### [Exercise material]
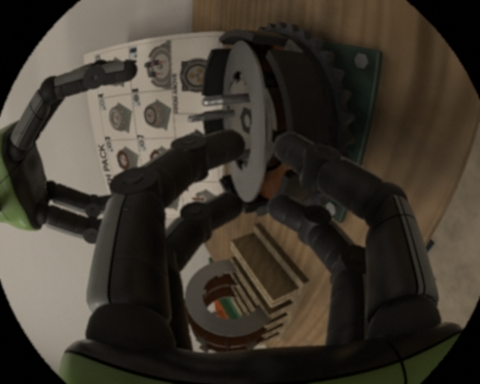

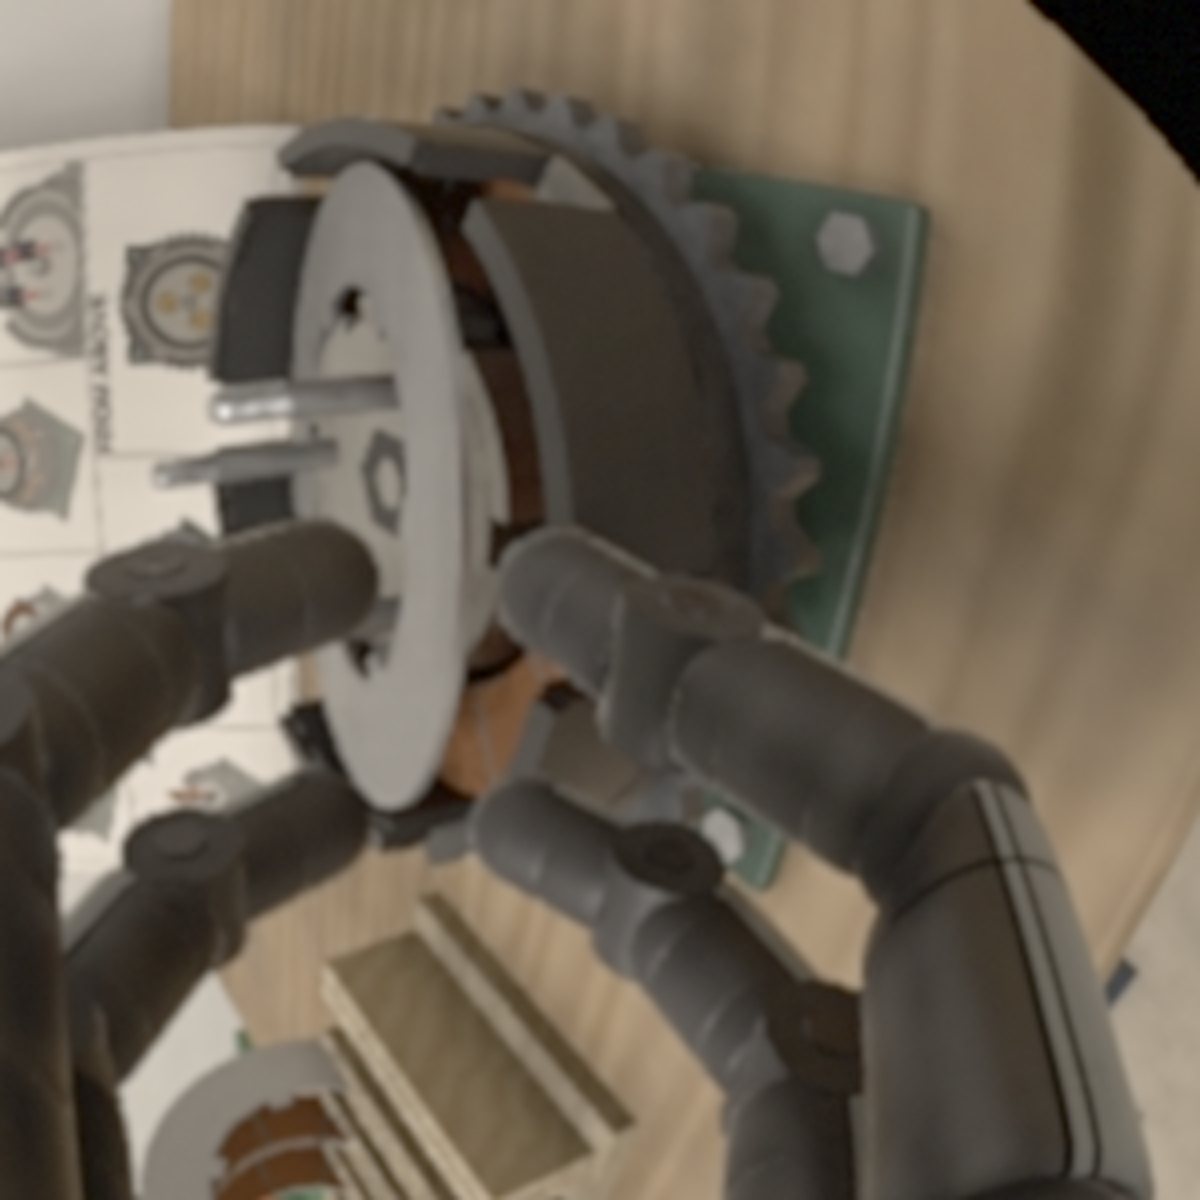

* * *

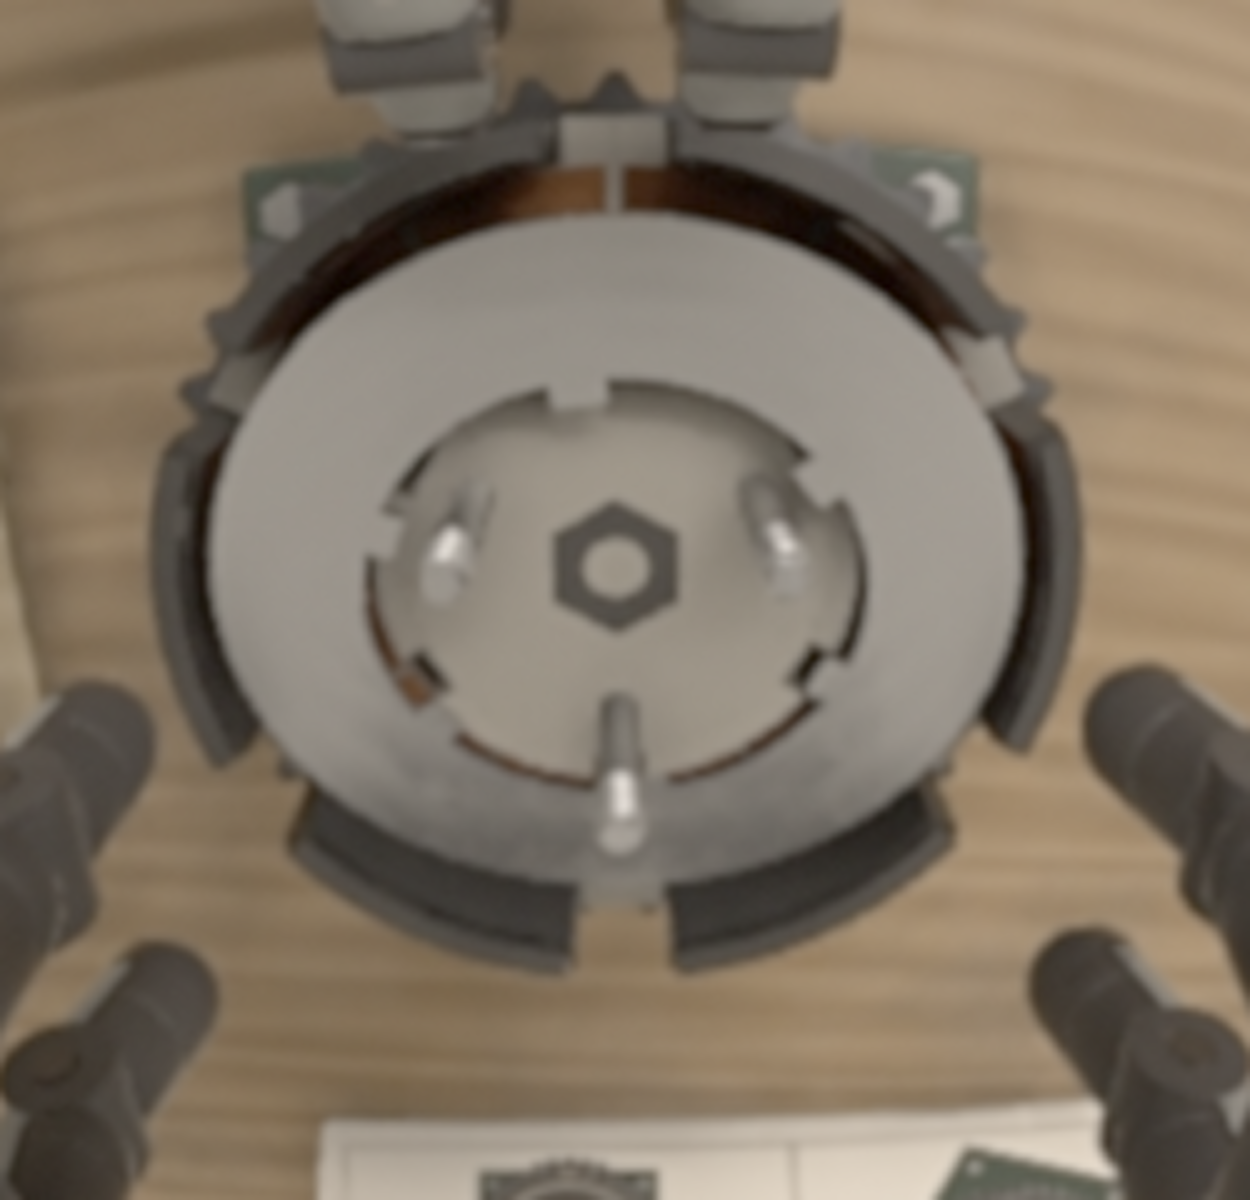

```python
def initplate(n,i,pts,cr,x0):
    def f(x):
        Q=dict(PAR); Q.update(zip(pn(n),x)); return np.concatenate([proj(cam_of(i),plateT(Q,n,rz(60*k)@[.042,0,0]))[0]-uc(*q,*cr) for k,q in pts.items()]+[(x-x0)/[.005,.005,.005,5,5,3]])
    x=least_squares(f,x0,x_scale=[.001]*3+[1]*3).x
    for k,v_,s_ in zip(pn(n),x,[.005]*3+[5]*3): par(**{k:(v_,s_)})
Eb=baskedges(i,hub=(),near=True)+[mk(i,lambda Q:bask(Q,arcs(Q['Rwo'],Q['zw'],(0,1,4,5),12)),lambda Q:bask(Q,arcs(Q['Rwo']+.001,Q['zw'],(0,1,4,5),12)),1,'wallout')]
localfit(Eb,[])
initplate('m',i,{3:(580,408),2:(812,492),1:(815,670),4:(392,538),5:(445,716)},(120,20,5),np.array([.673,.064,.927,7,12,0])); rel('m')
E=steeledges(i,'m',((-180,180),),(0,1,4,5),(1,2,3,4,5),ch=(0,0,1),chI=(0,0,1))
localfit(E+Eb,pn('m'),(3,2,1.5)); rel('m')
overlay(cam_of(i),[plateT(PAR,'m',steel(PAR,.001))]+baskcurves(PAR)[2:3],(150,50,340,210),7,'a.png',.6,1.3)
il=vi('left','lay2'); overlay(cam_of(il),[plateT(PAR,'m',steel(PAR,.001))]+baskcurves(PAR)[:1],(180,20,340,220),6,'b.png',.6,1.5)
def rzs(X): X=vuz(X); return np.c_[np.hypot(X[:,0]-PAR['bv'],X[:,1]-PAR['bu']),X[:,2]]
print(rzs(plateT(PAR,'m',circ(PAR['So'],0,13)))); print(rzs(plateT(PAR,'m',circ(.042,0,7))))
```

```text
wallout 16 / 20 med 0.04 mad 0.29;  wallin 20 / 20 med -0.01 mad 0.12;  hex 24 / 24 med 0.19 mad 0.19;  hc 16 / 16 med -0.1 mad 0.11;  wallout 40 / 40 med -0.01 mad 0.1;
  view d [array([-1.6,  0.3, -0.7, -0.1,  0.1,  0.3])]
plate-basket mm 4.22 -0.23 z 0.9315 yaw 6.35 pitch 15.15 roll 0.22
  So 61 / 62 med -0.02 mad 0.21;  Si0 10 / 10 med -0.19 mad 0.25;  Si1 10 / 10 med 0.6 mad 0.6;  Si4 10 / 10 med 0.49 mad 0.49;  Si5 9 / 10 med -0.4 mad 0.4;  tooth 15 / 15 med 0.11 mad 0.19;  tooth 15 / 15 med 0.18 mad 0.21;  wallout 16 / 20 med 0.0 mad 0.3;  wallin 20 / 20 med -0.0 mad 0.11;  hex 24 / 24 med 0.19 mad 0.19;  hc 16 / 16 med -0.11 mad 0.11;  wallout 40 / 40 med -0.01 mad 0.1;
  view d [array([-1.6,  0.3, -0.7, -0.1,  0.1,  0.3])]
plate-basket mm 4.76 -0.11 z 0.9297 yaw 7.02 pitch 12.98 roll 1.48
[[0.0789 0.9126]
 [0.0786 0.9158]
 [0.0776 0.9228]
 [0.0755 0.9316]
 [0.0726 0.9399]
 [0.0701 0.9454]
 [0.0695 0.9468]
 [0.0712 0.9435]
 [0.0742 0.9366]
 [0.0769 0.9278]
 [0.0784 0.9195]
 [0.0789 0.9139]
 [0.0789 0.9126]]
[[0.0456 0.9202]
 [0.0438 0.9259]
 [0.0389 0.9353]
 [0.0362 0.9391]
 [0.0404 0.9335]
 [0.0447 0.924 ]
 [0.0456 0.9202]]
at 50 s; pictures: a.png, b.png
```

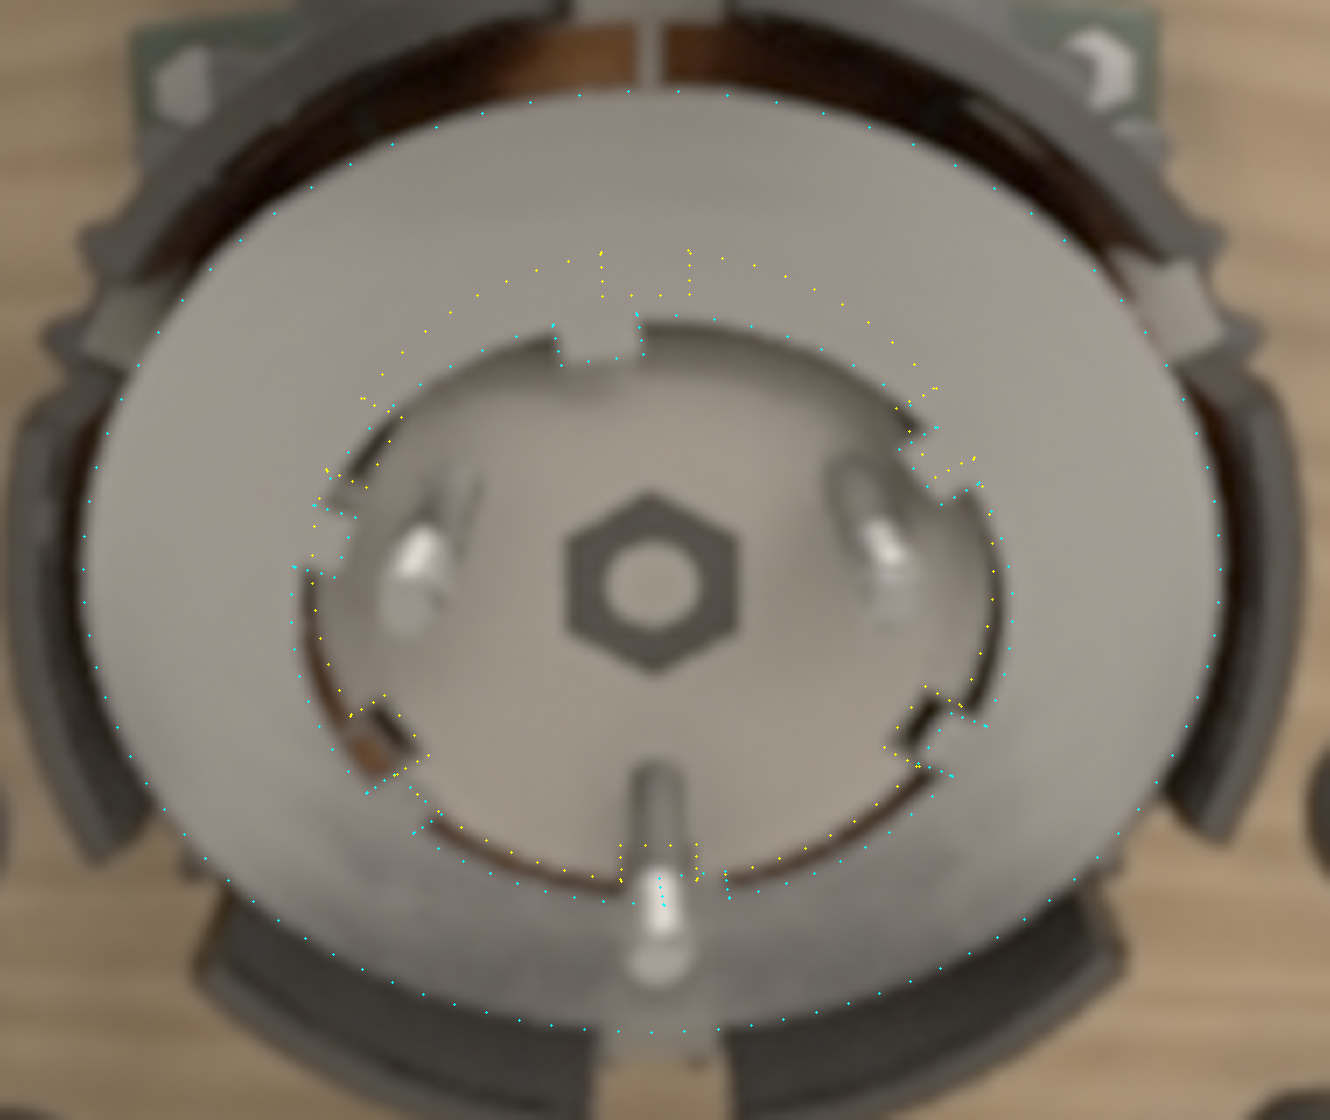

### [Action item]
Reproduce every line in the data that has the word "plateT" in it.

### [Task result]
        Q=dict(PAR); Q.update(zip(pn(n),x)); return np.concatenate([proj(cam_of(i),plateT(Q,n,rz(60*k)@[.042,0,0]))[0]-uc(*q,*cr) for k,q in pts.items()]+[(x-x0)/[.005,.005,.005,5,5,3]])
overlay(cam_of(i),[plateT(PAR,'m',steel(PAR,.001))]+baskcurves(PAR)[2:3],(150,50,340,210),7,'a.png',.6,1.3)
il=vi('left','lay2'); overlay(cam_of(il),[plateT(PAR,'m',steel(PAR,.001))]+baskcurves(PAR)[:1],(180,20,340,220),6,'b.png',.6,1.5)
print(rzs(plateT(PAR,'m',circ(PAR['So'],0,13)))); print(rzs(plateT(PAR,'m',circ(.042,0,7))))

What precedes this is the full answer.